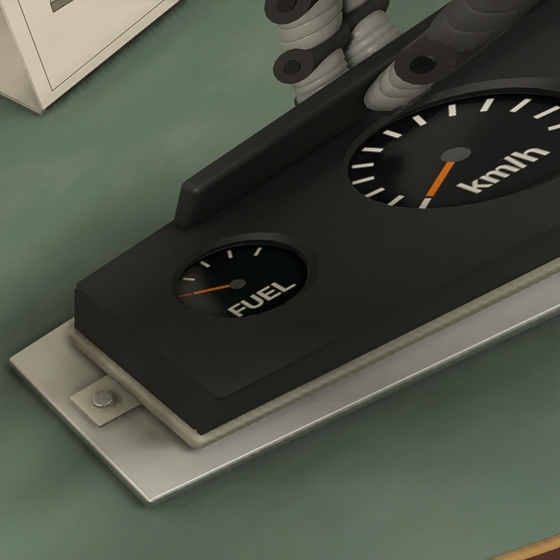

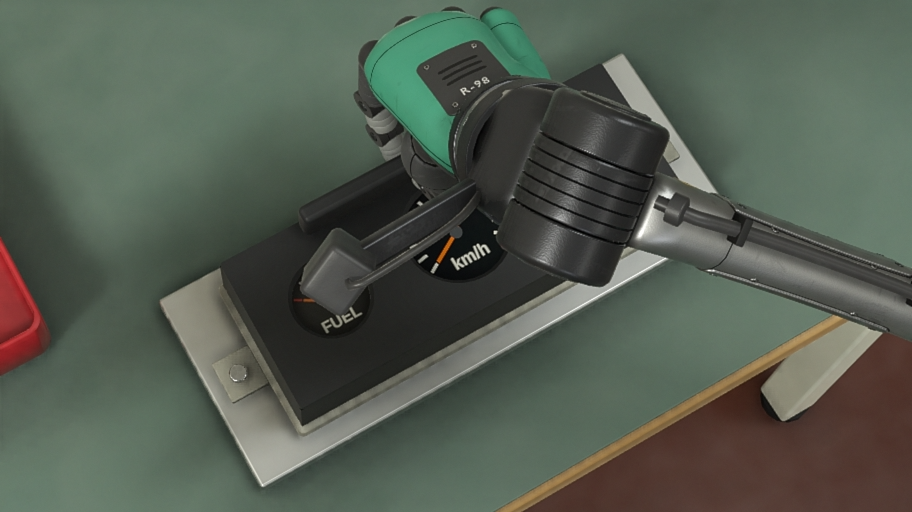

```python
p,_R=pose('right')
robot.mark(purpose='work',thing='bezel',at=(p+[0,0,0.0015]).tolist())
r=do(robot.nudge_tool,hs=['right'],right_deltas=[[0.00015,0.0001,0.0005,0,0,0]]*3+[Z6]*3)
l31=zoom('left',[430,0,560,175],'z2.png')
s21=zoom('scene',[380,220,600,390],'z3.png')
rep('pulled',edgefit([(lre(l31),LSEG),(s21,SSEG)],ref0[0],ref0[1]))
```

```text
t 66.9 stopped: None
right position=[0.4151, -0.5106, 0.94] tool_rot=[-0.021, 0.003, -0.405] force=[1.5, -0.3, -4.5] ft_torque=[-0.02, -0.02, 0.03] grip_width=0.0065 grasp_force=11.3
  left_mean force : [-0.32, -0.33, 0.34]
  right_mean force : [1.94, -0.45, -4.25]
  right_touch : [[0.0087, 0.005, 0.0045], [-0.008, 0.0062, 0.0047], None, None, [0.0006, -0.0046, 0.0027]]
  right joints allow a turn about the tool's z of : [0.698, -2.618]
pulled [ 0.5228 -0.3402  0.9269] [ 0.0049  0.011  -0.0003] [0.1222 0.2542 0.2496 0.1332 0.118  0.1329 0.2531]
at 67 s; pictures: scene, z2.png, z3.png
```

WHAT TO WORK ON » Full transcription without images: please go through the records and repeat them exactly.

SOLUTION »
```python
p,_R=pose('right')
robot.mark(purpose='work',thing='bezel',at=(p+[0,0,0.0015]).tolist())
r=do(robot.nudge_tool,hs=['right'],right_deltas=[[0.00015,0.0001,0.0005,0,0,0]]*3+[Z6]*3)
l31=zoom('left',[430,0,560,175],'z2.png')
s21=zoom('scene',[380,220,600,390],'z3.png')
rep('pulled',edgefit([(lre(l31),LSEG),(s21,SSEG)],ref0[0],ref0[1]))
```

```text
t 66.9 stopped: None
right position=[0.4151, -0.5106, 0.94] tool_rot=[-0.021, 0.003, -0.405] force=[1.5, -0.3, -4.5] ft_torque=[-0.02, -0.02, 0.03] grip_width=0.0065 grasp_force=11.3
  left_mean force : [-0.32, -0.33, 0.34]
  right_mean force : [1.94, -0.45, -4.25]
  right_touch : [[0.0087, 0.005, 0.0045], [-0.008, 0.0062, 0.0047], None, None, [0.0006, -0.0046, 0.0027]]
  right joints allow a turn about the tool's z of : [0.698, -2.618]
pulled [ 0.5228 -0.3402  0.9269] [ 0.0049  0.011  -0.0003] [0.1222 0.2542 0.2496 0.1332 0.118  0.1329 0.2531]
at 67 s; pictures: scene, z2.png, z3.png
```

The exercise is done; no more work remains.